Your Thinking Determines Your State

Researchers from the University of Wisconsin have published a major study involving 1,065 individuals, examining the relationship between the interpretation of bodily reactions related to stress and mental well-being.
You can read the abstract here:
“The physiological reaction to stress is intertwined with, yet separate from, the subjective feeling of stress, although both systems must work together to enable adaptive responses. Researchers examined 1,065 participants from the Midlife in the United States 2 study who completed a self-report study and a stress induction procedure, while physiological and self-report measurements of stress were recorded. Individual differences in the relationship between heart rate and self-reported stress were analyzed in relation to measurements reflecting psychological well-being (self-report measures of well-being, anxiety, depression), coping strategies, and physical well-being (proinflammatory biomarkers interleukin-6 and C-reactive protein).
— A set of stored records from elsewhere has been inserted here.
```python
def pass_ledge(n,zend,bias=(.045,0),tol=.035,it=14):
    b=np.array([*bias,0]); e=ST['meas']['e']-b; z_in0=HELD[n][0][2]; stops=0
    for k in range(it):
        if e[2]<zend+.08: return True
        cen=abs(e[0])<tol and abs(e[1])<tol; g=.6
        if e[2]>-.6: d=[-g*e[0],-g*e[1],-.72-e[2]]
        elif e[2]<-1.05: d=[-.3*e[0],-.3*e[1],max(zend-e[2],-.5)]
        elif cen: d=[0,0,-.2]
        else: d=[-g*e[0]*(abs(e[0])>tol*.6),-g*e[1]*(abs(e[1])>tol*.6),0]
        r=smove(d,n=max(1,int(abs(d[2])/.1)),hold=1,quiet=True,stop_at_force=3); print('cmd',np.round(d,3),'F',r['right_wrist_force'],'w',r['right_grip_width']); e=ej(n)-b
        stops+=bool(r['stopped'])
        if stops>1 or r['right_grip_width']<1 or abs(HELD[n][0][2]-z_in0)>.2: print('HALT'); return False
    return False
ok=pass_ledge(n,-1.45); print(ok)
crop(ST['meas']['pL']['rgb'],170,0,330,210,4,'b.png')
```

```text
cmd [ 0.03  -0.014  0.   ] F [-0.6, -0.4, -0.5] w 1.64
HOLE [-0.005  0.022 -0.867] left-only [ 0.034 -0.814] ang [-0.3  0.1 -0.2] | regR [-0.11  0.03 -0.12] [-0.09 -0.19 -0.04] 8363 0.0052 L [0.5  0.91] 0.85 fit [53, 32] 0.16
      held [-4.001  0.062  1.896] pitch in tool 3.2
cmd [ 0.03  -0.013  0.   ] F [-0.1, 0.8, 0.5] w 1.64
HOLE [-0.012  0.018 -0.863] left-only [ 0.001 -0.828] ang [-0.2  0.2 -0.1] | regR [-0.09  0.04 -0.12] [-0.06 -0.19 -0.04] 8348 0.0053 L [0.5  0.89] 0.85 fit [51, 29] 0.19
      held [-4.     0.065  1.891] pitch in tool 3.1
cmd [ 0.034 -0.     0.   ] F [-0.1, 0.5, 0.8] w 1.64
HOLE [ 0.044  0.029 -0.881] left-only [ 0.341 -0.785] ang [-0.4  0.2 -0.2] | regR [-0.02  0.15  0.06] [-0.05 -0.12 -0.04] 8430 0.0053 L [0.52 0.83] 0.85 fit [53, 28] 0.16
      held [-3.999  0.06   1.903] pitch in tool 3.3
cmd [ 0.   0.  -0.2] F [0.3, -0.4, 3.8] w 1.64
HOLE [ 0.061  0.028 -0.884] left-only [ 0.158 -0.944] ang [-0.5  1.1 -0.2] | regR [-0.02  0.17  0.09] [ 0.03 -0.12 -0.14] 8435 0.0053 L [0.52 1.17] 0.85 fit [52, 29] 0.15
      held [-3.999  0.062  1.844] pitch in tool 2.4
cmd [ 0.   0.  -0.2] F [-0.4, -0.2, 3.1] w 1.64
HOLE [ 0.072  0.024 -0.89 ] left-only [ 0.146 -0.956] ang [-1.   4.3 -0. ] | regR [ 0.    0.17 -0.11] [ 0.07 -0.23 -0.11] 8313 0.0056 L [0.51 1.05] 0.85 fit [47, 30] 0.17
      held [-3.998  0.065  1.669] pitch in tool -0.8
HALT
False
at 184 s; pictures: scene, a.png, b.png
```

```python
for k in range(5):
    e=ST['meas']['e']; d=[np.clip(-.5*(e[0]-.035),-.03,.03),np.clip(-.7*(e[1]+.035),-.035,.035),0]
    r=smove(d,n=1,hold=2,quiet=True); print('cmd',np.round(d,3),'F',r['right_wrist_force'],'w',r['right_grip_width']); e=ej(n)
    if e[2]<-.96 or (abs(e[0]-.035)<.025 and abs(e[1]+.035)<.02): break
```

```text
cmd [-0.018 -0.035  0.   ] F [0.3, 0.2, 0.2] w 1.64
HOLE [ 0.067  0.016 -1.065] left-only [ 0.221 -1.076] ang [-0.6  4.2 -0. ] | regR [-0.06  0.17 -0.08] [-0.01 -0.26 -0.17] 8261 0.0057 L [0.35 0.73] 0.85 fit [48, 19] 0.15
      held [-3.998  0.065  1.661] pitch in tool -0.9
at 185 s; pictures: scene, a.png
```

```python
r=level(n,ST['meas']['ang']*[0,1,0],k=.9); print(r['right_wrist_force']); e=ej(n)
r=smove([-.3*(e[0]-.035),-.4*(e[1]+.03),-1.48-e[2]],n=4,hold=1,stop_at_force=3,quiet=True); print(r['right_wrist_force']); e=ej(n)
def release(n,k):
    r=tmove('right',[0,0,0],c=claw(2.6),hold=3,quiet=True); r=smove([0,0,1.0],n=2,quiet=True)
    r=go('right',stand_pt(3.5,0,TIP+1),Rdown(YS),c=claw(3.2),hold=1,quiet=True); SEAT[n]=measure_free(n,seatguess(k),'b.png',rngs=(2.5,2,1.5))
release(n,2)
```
The connection between participants’ heart rate and self-reported stress was significantly related to higher psychological well-being, fewer depressive symptoms, lower baseline anxiety, less use of avoidance coping, and lower levels of proinflammatory biomarkers. Our results highlight the importance of studying individual differences in the relationship between physiological response and subjective mental states in relation to well-being.”

The research shows that if we learn to think differently about stress and its associated reactions, we will experience reduced anxiety and depression, as well as increased overall well-being.